秘匿されし聖女が、邪に牙を剥ける時〜神殿を追放された聖女は、乙女ゲームの横行を許さない
物語の結末を説明し終える頃には頭痛がしたのか、大聖女は額を手で覆いため息をつく。
無理もない。自分は悪の限りを尽くすラスボスで、最後はヒロインの手によって滅ぼされるのだから。
……だが、自分の脳内混乱ポイントは、そこだ。
この大聖女という尊き御方は、アフ愛で綴られている程の悪女ではない。
当の本人は、贅沢絢爛ではなく堅実で質素な生活を送っている。聖女らに任せっきりではなく、自らも慈善活動に勤しんでいるのだ。
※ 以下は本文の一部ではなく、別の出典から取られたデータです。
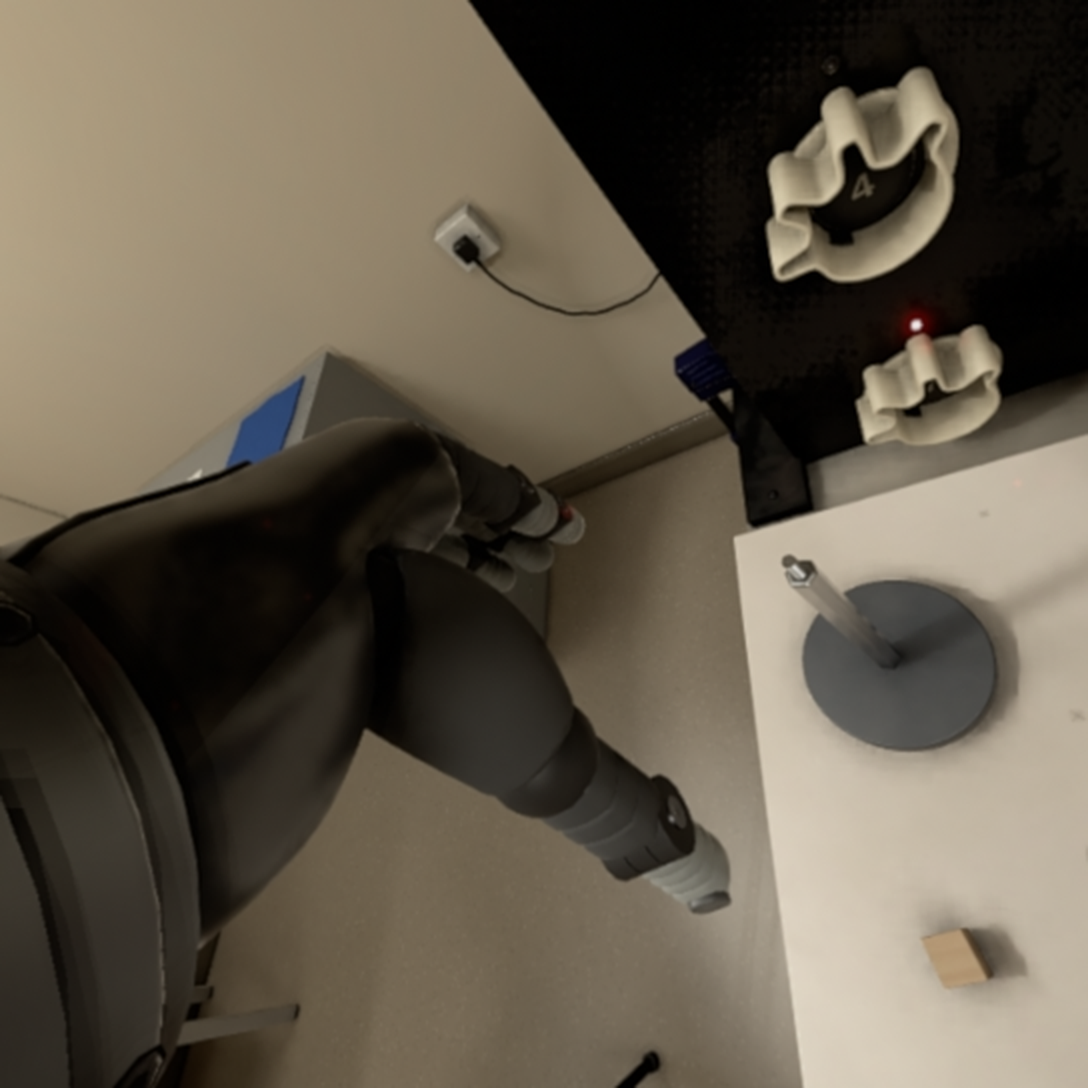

本当にホワイトな御方だ。
物語と現実にかなりのギャップがあるのだ。
大聖女のキャラだけではない。この世界にはアフロディーテという女神も存在しない。
世界観やキャラはアフ愛の世界そのものだが、微妙に食い違う点がいくつかある。
この世界は、本当にアフ愛の世界なのか。
それに加えて、あの女性の『警告』。
この世界が、異世界の【邪悪なる気】に襲われている。
しかし、彼女プリムラが【時戻り】を使い過ぎたせいで、邪悪に対抗する【秘匿されし聖女】が神託を受けていない。
この物語の結末を知り、異世界からの転生者である自分が、邪悪を阻止して、王家をこの国を護ってほしい、と。